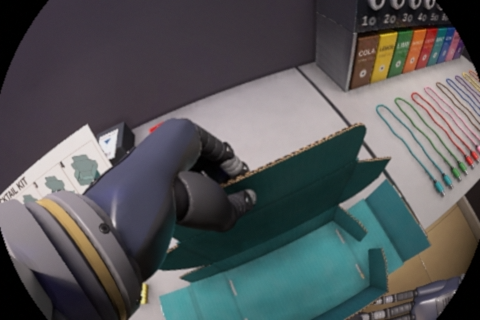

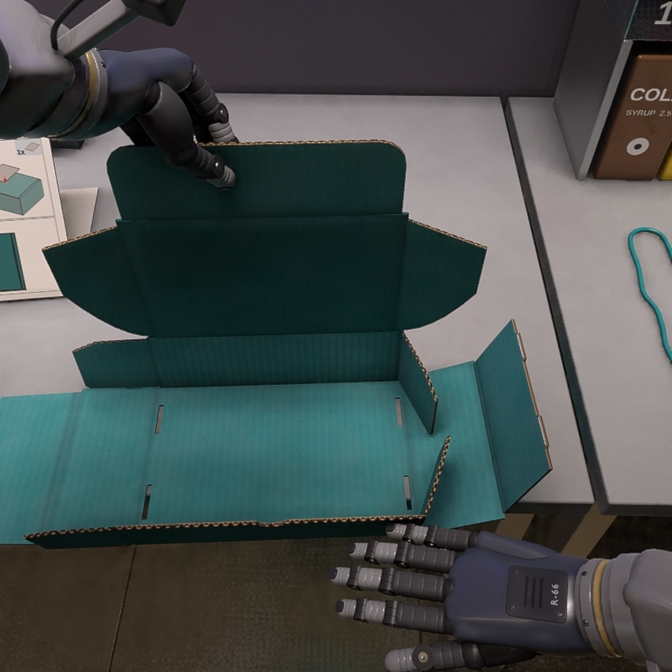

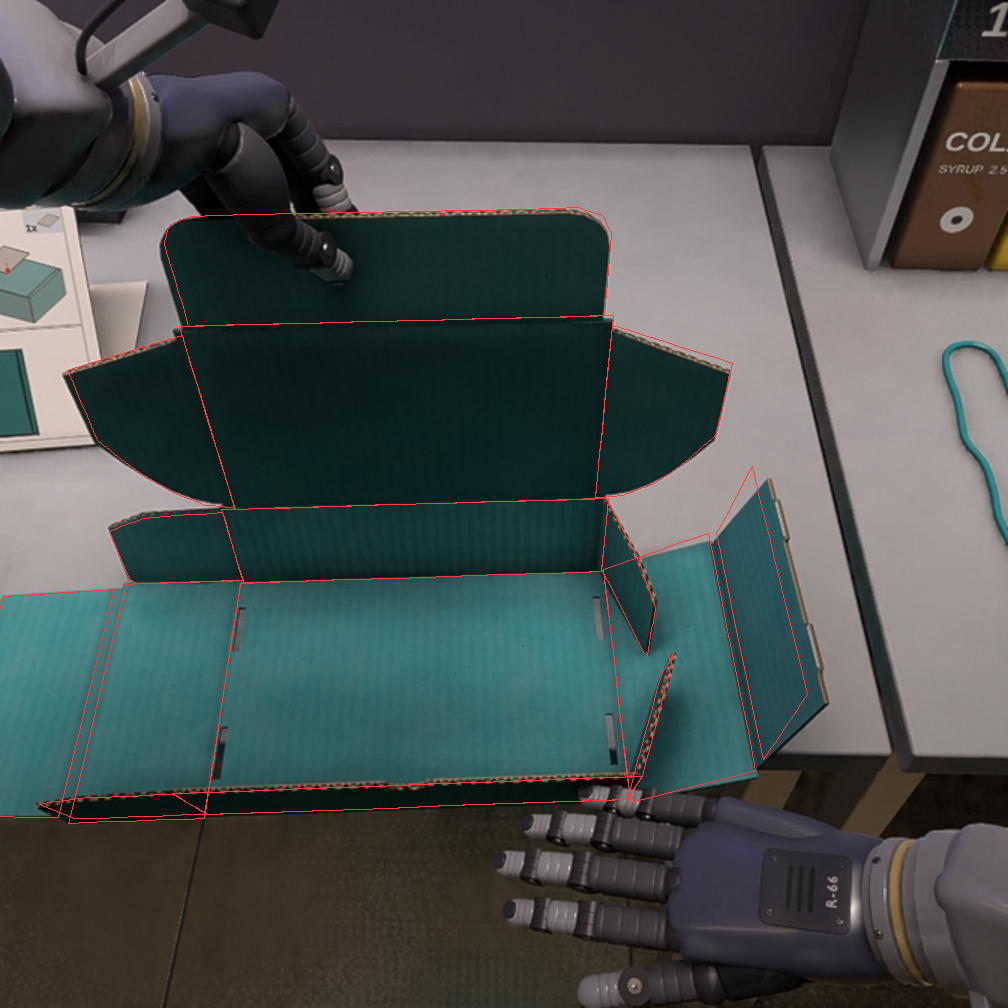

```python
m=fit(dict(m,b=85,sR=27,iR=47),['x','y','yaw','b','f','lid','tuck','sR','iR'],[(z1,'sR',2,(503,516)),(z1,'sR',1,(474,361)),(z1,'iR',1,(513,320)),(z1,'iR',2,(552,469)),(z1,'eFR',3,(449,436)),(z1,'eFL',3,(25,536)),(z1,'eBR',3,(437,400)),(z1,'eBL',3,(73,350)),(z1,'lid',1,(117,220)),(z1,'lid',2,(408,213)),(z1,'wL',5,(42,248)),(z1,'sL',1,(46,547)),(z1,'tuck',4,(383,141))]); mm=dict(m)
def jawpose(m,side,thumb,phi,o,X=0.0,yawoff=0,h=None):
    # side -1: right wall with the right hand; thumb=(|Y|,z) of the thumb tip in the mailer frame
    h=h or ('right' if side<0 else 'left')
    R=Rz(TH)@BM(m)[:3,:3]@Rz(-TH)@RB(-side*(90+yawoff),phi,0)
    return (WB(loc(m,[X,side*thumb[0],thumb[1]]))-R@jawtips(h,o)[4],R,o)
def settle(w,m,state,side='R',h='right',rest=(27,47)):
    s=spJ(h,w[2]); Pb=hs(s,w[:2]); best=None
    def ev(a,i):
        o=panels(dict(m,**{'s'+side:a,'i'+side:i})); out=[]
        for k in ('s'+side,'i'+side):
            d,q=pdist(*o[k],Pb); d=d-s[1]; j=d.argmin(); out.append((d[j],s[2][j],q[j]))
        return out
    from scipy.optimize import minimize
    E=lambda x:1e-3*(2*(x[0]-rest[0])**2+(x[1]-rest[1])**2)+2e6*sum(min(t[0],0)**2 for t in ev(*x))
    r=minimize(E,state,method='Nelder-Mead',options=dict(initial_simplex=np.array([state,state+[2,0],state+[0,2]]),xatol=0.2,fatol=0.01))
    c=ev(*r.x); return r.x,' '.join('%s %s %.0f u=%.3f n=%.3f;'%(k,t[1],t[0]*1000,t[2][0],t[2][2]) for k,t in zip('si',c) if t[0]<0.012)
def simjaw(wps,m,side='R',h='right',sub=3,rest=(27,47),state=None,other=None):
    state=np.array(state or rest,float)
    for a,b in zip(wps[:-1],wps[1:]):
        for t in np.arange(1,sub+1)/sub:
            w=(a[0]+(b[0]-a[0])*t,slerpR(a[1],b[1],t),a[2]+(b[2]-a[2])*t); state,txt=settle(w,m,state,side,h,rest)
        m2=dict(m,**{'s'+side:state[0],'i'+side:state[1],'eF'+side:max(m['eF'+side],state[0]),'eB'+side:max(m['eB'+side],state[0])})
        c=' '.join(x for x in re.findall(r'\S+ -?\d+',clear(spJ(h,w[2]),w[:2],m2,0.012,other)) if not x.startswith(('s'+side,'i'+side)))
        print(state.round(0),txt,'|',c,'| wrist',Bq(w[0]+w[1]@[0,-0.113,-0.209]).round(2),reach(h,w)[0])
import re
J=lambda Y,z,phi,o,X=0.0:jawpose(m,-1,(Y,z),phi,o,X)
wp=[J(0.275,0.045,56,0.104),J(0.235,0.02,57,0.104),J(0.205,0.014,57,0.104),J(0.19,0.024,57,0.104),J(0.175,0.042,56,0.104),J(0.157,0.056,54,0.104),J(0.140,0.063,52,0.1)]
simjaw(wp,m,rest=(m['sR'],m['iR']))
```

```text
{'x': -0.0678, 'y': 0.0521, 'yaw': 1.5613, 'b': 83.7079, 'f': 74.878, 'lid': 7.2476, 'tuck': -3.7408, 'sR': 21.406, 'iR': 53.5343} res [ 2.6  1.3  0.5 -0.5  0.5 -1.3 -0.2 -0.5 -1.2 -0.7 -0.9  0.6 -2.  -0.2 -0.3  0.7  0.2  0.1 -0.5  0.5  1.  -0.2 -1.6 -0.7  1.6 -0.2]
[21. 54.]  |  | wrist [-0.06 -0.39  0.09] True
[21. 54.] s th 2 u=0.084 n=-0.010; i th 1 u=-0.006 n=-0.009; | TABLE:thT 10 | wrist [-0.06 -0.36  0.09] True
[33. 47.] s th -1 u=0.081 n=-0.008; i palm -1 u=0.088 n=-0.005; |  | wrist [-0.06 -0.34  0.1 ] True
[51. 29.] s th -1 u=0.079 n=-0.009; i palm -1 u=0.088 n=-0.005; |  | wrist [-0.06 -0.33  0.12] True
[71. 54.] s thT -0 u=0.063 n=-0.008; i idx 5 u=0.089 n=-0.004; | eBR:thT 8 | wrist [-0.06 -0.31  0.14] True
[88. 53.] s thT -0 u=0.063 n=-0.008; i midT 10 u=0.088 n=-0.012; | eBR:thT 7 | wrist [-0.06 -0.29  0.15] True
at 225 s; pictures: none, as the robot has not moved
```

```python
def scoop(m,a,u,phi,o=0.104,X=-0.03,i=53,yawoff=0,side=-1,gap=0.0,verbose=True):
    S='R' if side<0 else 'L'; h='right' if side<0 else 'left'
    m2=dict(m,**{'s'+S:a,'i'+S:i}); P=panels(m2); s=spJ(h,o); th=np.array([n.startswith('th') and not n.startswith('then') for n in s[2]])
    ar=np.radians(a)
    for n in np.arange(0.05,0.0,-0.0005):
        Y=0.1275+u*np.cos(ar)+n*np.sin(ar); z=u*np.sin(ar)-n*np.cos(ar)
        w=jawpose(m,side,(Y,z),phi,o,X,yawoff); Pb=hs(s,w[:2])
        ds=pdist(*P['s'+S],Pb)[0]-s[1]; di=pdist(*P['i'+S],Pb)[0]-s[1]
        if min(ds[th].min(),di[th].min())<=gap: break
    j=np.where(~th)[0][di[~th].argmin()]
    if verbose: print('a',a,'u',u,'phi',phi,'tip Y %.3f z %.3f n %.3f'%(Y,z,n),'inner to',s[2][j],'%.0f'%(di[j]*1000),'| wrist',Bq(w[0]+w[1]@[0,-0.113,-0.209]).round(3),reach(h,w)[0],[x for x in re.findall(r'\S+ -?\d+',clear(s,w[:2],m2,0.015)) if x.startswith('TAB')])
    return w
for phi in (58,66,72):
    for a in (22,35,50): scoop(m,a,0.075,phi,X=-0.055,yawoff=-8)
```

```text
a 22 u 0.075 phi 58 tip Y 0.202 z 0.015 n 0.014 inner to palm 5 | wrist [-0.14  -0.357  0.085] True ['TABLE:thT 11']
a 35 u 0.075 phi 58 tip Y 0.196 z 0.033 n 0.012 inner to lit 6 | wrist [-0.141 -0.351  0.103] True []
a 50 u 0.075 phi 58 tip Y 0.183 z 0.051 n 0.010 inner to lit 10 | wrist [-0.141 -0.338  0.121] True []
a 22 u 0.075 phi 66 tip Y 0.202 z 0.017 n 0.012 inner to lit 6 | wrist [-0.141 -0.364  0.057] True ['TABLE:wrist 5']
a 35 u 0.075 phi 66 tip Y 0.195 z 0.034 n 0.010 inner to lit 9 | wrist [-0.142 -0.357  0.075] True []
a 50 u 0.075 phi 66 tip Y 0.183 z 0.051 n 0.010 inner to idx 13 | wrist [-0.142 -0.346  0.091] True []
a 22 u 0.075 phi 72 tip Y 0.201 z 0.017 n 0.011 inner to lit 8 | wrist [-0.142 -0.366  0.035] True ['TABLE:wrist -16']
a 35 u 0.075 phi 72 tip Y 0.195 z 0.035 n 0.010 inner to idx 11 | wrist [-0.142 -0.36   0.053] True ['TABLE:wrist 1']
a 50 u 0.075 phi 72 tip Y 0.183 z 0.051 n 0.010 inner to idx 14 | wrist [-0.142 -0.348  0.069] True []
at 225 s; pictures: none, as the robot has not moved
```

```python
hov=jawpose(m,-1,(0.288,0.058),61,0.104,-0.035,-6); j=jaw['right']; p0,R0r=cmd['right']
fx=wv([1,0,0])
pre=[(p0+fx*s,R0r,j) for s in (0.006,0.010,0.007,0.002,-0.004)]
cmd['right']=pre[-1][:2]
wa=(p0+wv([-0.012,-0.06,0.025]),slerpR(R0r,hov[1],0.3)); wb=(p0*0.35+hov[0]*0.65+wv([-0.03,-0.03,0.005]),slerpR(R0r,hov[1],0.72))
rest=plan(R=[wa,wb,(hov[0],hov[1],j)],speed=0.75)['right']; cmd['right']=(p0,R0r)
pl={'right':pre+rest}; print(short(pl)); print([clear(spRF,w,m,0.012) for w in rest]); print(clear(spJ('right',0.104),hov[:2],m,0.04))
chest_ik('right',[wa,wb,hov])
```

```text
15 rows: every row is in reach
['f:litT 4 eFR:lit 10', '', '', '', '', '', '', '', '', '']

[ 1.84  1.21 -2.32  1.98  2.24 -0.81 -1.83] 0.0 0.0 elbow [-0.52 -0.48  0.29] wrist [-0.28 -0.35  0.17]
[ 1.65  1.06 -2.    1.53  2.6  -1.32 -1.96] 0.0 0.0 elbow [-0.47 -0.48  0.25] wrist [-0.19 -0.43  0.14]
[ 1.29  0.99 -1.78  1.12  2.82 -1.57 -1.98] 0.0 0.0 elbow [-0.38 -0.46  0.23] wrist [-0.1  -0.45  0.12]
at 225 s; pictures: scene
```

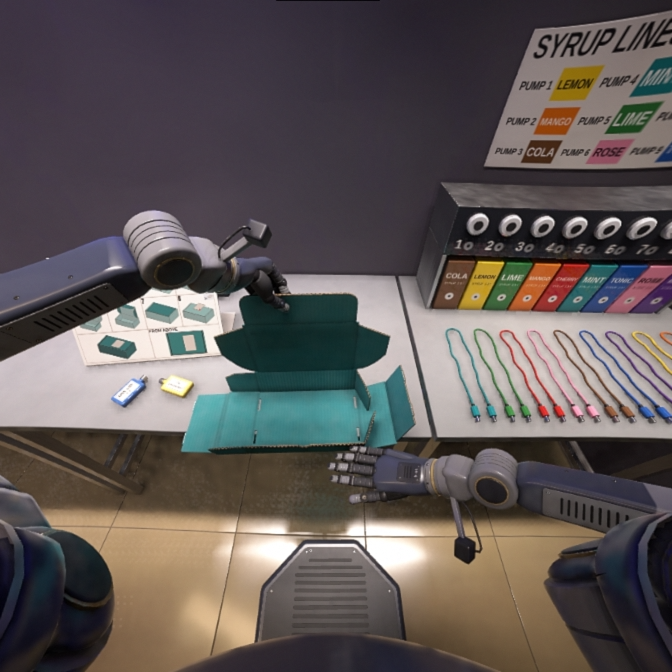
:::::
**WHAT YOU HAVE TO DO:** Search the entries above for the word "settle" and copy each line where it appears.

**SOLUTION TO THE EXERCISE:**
def settle(w,m,state,side='R',h='right',rest=(27,47)):
            w=(a[0]+(b[0]-a[0])*t,slerpR(a[1],b[1],t),a[2]+(b[2]-a[2])*t); state,txt=settle(w,m,state,side,h,rest)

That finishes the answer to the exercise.